В княжеском дворце воеводе сначала пришлось разбудить дворецкого. Этот константинопольский евнух, родом варяг, но попавший в плен к грекам и оскопленный по жестокой прихоти василевса, долго крестился и шептал молитвы, прежде чем сообразил, что от него требуют. На Русь он приехал недавно с дочерью Мономаха18, ставшей супругой княжича Всеволода, и по совету Иллариона великий князь взял скопца к себе на службу из тех соображений, что он хорошо знает греческие дворцовые порядки.

Итак, некоторое время ушло на совещание с евнухом. Воевода хмуро объяснил ему в конце концов, что случилось. Уже давно по киевскому торжищу ходили всякие слухи, но послов в Киеве еще не ждали, и никто толком не знал о цели посольства, хотя немецкие купцы и русские путешественники, побывавшие в Регенсбурге с мехами, уверяли, что франки едут за Ярославной и мощами святого Климента.

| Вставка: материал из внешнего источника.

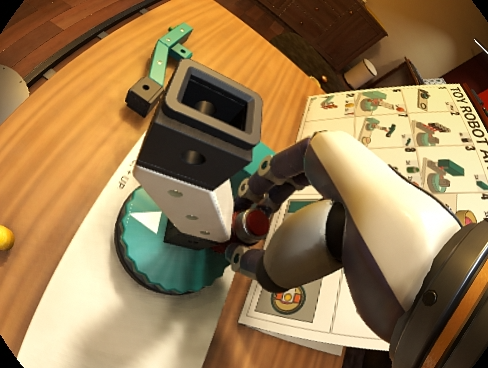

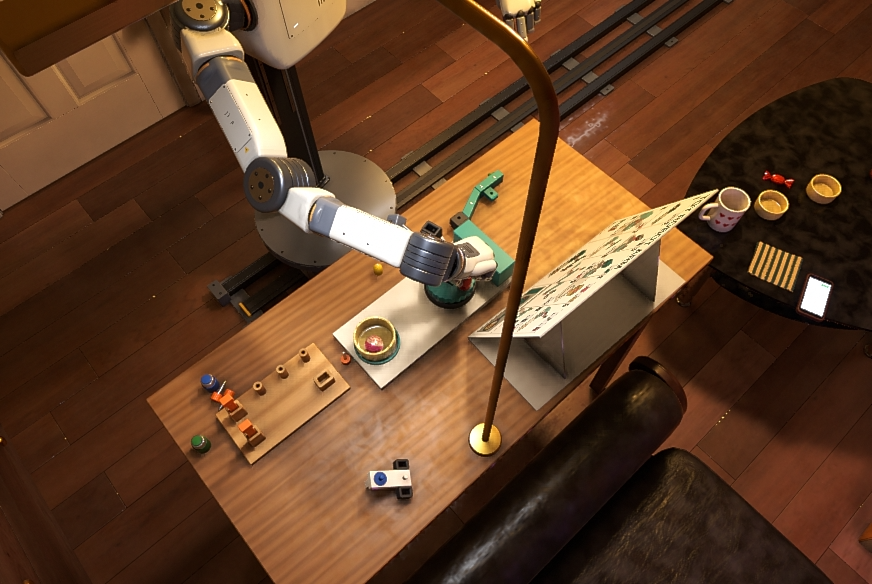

Зная привычки старого князя, воевода спросил:

— Бодрствует?

— Читает даже в нощи, — отвечал шепотом скопец, прикрывая рот рукою, как будто бы сообщая некую важную государственную тайну.

— Как нам поступить?

— Передать эпистолию. Иначе будет гневен.

— Тогда поднимемся в опочивальню.

Ярослав страдал бессонницей и, чтобы скоротать ночные часы, читал книги, лежа в постели, и это вошло у него в привычку. Ведь столько хотелось узнать повестей, что на это не хватило бы времени днем, когда нужно советоваться о государственных делах, разбирать тяжбы, присутствовать на богослужениях, выезжать на звериные ловы. Так он полюбил книжное чтение паче жизни и часто говорил сыновьям:

— Книжные словеса суть реки, напояющие вселенную...

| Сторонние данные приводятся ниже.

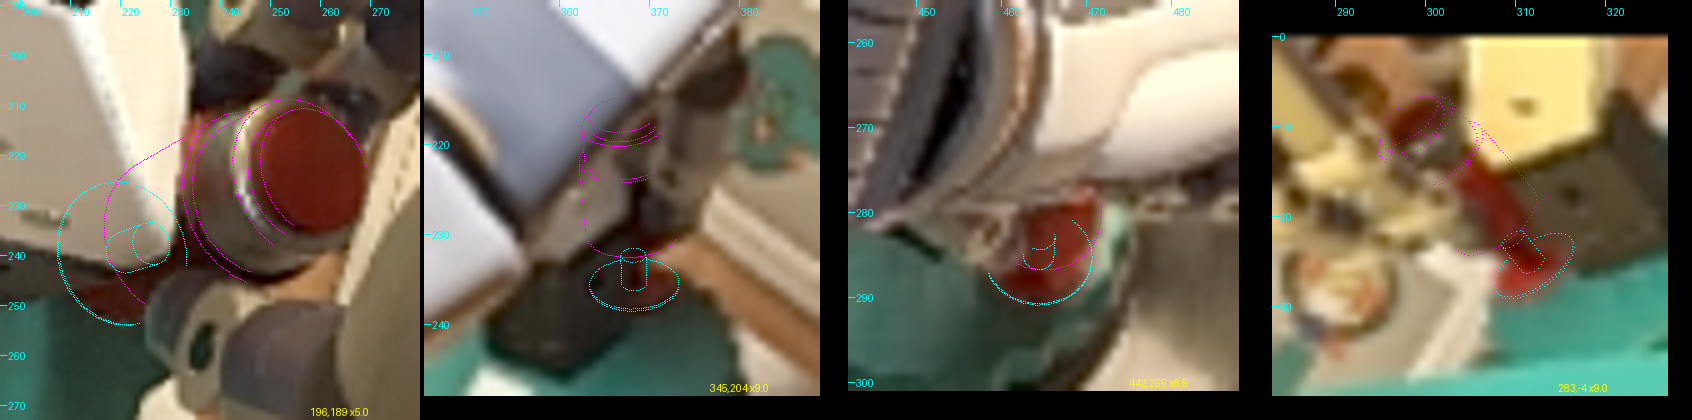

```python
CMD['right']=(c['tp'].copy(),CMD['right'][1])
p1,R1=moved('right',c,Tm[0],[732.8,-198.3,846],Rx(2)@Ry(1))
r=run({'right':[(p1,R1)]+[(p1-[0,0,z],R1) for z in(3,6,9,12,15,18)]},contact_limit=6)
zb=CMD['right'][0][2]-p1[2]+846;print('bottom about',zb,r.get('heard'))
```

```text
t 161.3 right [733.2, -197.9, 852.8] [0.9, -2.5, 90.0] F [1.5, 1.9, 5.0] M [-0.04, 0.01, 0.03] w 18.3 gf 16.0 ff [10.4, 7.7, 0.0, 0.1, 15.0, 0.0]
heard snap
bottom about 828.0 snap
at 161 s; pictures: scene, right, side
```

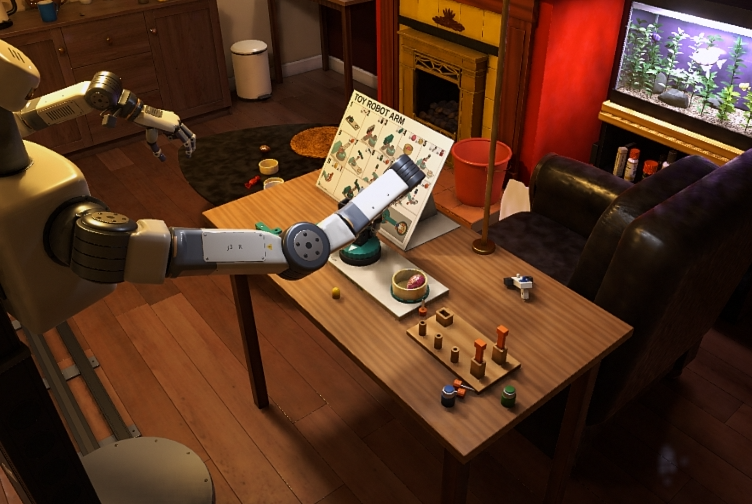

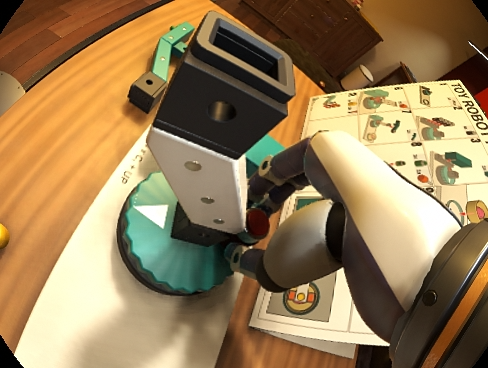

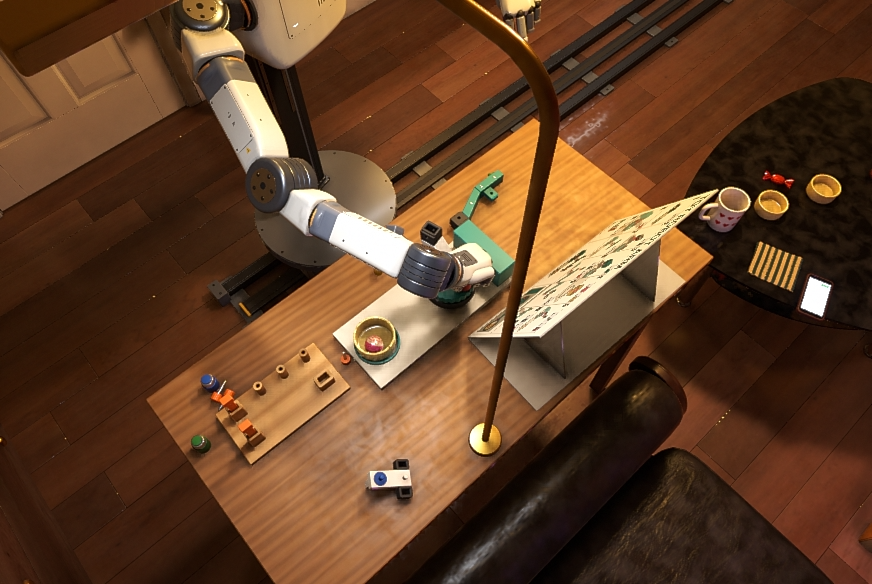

В тихой княжеской ложнице потрескивала в серебряном подсвечнике толстая восковая свеча, наполовину сгоревшая, и ее трепетный свет казался человеку, еще помнившему о лучине в светце, вполне достаточным, чтобы разбирать письмена. Ложе было узкое, почти монашеское, но под навесом из тяжкой парчи на четырех точеных позолоченных столбиках. У одной из стен, обитых желтой материей, стоял раскрытый ларь, наполненный книгами в переплетах из кожи, из алого или синего, как васильки, сукна. ­Каждая такая книга, иногда украшенная разноцветными ­каменьями, осыпанная жемчужинами, с серебряными коваными застежками, представляла собою целое сокровище, но люди бережно брали ее в руки не столько ради высокой цены жемчужин и серебра, сколько из уважения к искусству писца. Труд переписчика считался­таким же святым, как труд пахаря. Следующее можно сказать о кни­гописании: бывает доволен купец, получив прибыль, и кормчий, пристав с кораблем в затишье, и странник, вернувшись в милое отечество; так же радуется переписчик, доведя до конца свое предприятие.

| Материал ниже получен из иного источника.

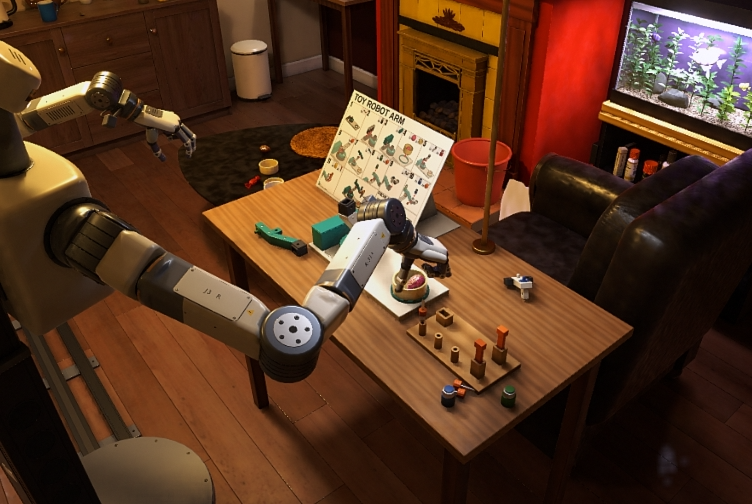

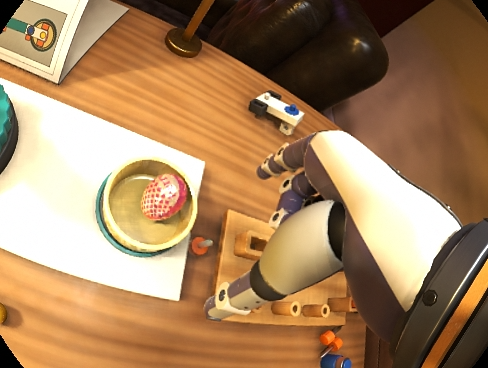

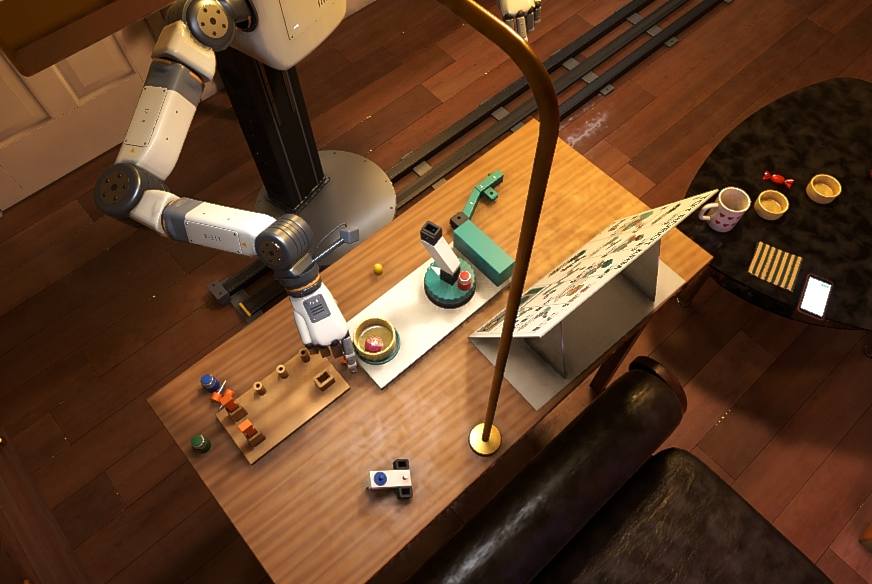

При всей бережливости Ярослав тратил огромные деньги на покупку и переписку славянских и греческих книг, и не мудрено, что ларь оковали железом и устроили в нем хитроумный замок.

На скамье лежала одежда князя и поверх — боевой меч в потертых кожаных ножнах с серебряным наконечником. Так он мог спокойно спать на случай народных возмущений или вероломства со стороны бояр.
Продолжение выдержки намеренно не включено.